El espectáculo de Payín se presenta en Casa de Mora, un espacio donde conviven armoniosamente un restaurante, dos salas de teatro, una carpa de circo, una librería y una sala de cine, además, claro, el escenario para conciertos.

Payín continúa: “yo soy actriz, de hecho vivo del teatro, he sido a lo largo de 11 años la mamá de todas las aventureras en la obra de Carmen Salinas, Aventurera. A todas las actrices que han protagonizado la obra las he visto caer, irse y regresar; de hecho el personaje principal de esta obra se vuelve así por mi culpa, porque soy muy pecadora... Entonces el jazz siempre ha estado en mi vida como un satélite al que siempre retorno y ahora se da la oportunidad para regresar”.

Pasión por París

La actriz-cantante hace un paréntesis y agrega: “no es nada más el estándard de jazz, sino además está la canción francesa, que me gusta mucho, porque puedo contar pequeñas historias entre tema y tema, porque cuando viví en París me quedé prendada. La primera vez estuve 10 años, entre 1980 y 1990, y desde entonces he ido y venido cada año. Mi incursión en el jazz es de esa época; años después doy unos conciertos en el Foro Stanistablas, de Patricia Reyes Spíndola, ahí me escuchó Carmen Salinas, le gustó y me produce un disco que se llama Payín canta desde el país de..., a partir de ahí empiezo a enfrentarme al enorme repertorio del jazz”.

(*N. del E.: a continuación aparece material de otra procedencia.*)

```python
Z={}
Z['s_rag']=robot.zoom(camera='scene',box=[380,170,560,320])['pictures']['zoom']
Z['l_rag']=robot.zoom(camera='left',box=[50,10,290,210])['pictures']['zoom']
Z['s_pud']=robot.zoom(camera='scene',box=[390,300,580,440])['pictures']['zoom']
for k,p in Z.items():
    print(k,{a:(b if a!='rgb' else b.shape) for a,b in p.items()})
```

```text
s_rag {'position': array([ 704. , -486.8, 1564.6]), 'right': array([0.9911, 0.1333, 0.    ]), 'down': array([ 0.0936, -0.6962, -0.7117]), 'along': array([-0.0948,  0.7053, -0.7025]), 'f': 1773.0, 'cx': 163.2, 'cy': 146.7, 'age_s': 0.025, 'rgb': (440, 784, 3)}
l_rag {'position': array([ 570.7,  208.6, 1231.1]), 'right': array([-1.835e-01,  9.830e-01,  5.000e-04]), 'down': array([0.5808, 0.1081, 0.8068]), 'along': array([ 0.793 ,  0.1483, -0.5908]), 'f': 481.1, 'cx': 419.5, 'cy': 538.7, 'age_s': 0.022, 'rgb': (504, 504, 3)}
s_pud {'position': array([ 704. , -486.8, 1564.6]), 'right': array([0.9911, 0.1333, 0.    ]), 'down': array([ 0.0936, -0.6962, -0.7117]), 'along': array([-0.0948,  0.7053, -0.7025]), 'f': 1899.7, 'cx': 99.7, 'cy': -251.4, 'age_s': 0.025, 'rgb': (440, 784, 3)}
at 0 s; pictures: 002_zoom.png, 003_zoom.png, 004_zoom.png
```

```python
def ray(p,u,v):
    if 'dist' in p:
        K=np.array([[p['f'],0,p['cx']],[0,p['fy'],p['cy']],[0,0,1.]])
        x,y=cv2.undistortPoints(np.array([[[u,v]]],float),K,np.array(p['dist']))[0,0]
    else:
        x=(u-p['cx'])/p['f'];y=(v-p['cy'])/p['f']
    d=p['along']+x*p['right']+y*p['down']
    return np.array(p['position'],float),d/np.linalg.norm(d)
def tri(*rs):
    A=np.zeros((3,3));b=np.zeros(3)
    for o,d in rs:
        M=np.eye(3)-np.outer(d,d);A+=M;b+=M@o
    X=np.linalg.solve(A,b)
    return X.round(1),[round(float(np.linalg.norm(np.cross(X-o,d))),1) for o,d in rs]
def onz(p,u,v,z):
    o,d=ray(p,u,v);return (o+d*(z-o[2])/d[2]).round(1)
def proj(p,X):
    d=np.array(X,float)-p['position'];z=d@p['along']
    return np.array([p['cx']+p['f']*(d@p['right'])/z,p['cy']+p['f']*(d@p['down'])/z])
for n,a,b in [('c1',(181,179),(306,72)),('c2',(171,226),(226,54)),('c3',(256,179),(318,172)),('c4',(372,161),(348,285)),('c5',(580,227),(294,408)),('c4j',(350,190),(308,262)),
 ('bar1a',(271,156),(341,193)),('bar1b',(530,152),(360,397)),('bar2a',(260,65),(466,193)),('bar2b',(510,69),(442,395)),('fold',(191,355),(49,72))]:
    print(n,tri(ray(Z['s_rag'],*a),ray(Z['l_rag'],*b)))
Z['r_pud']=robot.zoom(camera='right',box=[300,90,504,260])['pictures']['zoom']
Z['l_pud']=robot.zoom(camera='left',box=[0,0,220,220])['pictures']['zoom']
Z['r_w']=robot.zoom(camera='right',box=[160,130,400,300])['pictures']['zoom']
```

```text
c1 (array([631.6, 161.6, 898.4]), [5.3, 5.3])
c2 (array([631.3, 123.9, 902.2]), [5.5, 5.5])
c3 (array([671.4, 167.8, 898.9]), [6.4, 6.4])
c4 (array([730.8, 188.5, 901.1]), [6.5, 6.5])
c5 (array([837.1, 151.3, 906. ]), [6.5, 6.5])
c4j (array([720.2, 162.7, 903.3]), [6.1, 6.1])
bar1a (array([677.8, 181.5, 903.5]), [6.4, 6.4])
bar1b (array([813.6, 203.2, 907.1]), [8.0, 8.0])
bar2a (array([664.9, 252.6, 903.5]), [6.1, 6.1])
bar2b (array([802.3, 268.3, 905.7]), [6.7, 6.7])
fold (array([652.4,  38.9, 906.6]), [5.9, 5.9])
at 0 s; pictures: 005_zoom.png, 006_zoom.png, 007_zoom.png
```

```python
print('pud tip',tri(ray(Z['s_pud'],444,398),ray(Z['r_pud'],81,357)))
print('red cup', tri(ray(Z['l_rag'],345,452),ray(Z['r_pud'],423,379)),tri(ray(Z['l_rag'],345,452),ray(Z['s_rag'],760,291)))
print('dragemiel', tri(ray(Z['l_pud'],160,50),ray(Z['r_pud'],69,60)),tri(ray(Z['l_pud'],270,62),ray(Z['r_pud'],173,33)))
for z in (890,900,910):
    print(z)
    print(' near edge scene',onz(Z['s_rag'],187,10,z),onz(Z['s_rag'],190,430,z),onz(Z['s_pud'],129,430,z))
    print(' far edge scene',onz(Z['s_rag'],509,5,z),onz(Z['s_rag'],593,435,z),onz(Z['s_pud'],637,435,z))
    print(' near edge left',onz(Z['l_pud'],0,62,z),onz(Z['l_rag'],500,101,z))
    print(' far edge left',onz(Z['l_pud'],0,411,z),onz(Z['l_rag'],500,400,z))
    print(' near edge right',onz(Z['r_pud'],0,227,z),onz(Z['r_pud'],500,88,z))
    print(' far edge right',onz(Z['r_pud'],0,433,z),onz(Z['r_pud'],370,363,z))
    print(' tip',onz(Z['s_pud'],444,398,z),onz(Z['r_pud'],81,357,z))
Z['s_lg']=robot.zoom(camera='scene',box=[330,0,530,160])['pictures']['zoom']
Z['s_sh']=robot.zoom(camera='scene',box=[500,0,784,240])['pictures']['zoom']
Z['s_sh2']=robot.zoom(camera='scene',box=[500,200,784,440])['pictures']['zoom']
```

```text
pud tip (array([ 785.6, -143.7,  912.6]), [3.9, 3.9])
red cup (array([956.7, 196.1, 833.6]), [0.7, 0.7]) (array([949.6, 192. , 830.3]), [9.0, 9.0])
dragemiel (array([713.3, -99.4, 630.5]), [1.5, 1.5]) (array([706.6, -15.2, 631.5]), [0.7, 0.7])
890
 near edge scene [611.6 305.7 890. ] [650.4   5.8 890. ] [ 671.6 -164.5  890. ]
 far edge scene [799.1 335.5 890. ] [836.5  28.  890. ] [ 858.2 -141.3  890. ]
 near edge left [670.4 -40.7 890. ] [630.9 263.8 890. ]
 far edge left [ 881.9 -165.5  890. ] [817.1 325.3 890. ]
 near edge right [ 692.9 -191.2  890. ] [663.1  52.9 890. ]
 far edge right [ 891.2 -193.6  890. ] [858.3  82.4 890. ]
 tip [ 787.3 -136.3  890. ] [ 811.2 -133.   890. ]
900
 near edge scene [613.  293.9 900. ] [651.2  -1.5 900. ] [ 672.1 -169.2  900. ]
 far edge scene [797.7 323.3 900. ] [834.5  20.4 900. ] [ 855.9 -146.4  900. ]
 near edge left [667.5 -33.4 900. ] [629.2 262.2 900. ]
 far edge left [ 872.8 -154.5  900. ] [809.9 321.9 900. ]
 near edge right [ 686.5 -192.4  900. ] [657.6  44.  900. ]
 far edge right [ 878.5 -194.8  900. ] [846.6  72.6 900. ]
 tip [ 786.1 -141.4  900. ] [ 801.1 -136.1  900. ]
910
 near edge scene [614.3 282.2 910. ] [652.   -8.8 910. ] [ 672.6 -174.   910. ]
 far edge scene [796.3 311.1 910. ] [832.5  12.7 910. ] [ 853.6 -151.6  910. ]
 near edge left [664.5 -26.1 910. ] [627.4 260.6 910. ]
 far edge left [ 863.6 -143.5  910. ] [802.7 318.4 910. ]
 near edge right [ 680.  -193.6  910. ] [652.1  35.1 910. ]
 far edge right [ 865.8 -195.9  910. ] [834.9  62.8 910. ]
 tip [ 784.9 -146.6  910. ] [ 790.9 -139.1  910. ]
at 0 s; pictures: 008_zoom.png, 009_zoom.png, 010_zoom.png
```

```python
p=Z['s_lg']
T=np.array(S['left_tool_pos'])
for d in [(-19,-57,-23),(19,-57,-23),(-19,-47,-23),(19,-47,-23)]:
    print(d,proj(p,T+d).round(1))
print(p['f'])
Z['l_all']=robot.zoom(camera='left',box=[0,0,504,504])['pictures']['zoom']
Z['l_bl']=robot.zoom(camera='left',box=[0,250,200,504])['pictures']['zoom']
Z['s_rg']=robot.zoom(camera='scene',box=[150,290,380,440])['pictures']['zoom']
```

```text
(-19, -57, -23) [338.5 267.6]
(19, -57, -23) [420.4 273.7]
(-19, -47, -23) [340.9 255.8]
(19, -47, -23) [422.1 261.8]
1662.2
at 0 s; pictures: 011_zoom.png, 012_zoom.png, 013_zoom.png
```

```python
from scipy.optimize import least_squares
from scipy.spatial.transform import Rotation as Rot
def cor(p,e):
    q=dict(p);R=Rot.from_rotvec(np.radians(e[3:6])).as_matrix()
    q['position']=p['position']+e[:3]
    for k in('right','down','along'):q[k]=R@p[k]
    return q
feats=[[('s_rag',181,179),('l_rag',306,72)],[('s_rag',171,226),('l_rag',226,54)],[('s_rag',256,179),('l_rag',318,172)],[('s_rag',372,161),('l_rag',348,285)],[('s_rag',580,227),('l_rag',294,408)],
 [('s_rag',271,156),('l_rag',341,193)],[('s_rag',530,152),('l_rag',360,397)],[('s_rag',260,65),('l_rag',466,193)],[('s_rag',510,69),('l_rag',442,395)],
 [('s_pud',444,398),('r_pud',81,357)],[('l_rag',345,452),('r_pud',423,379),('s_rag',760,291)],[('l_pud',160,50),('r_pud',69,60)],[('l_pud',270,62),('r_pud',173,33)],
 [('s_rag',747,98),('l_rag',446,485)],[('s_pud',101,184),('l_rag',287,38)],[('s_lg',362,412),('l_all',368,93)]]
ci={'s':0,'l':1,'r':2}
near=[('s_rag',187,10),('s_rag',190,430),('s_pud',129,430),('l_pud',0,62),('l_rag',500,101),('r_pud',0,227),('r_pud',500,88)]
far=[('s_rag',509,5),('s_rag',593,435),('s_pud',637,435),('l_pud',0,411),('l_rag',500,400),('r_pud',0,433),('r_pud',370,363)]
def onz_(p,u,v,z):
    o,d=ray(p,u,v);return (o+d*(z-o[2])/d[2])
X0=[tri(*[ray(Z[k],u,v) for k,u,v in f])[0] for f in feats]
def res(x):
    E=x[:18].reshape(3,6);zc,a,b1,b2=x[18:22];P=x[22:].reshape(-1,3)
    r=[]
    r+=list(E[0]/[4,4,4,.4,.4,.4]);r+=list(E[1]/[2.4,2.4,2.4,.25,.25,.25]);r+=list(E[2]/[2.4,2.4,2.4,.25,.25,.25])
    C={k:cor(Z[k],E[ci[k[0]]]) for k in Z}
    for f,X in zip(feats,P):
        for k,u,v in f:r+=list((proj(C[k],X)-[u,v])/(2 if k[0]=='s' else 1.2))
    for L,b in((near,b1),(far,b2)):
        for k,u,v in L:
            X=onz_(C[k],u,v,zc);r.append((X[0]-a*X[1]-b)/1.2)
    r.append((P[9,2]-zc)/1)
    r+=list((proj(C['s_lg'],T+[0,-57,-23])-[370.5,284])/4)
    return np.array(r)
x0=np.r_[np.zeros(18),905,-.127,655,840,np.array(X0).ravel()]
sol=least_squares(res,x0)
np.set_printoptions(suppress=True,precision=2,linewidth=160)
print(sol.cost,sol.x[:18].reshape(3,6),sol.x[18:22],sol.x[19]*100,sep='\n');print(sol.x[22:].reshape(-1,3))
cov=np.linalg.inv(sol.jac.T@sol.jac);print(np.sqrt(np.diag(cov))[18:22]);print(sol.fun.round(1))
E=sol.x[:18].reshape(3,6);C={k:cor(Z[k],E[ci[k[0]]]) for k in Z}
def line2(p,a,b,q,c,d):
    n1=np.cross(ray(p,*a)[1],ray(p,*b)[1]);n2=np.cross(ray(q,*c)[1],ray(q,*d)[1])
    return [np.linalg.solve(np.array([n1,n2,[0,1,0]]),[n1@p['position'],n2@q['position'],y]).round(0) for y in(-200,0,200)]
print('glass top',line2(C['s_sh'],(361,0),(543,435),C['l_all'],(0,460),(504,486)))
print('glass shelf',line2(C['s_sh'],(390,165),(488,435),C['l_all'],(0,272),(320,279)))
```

Acerca de la dificultad que tuvo para hacer versiones de sus piezas elegidas, Payín dice: “Por ejemplo, Serenata a la luz de la Luna, que todos conocen y de la que hasta se ha hecho versión para elevador y de supermercado, o Las hojas muertas, que escuchas por todos lados; en todas alguien aporta algo personal, yo lo hago también”. Inconforme, agrega: “al cantar estos estándards me preocupo, como los cantantes clásicos, de tener mis ensayos, de crear un repertorio, de leer partituras y ponerlas en mi tono.

“Tengo mucho respeto por algunas figuras de las cuales no hago versiones, por ejemplo no tengo ningún cover de John Coltrane, porque aunque tiene un disco de baladas y hay gente que ha cantado algunas de sus obras, no me meto, porque sólo soy una actriz que canta e interpreta. Soy muy disciplinada y abordo esto de manera profesional, mi trabajo como cantante podrá no gustarle a alguien, pero de que está bien hecho, está bien hecho, me refiero a cosas técnicas como afinación y armonía. El jazz para mí es como un organismo vivo que tiene muchas ramificaciones, que tiene grandes artistas maravillosos que trabajan la voz como un instrumento, pero creo que en mi caso yo estoy al servicio de las letras y de la emoción”.

Payín da pocos datos de su trabajo como actriz: “Siempre he sido marginal, mi padre decía que era la única actriz del mundo que no cobraba. Siempre hacía mis propios espectáculos, incluso en la calle, siempre muy marginal, en foros independientes, donde lo de menos era la comercialización; hasta hace 11 años que entro a Aventurera con el único afán de divertirme; pero me muevo en el mundo de las propuestas artísticas, donde hay de por medio reflexión y pensamiento, no sólo diversión.

En Aventurera he descubierto que este trabajo tiene sus propios códigos, porque al estar ante 2 mil o 3 mil personas tienes que tener disciplina o te hundes. Actuar a lo largo de 11 años en el Madison Square Garden, en Nueva York; en el Auditorio Nacional, en el Teatro Blanquita o en el Salón Los Ángeles me ha dado una disciplina impresionante y también la posibilidad de seguir cantando, esto que a mí me gusta: el jazz”.

Jazz Standard se presenta quincenalmente, los miércoles, a las 20:30 horas en Casa de Mora, Tonalá 261, colonia Roma. Informes al teléfono 5574 2170.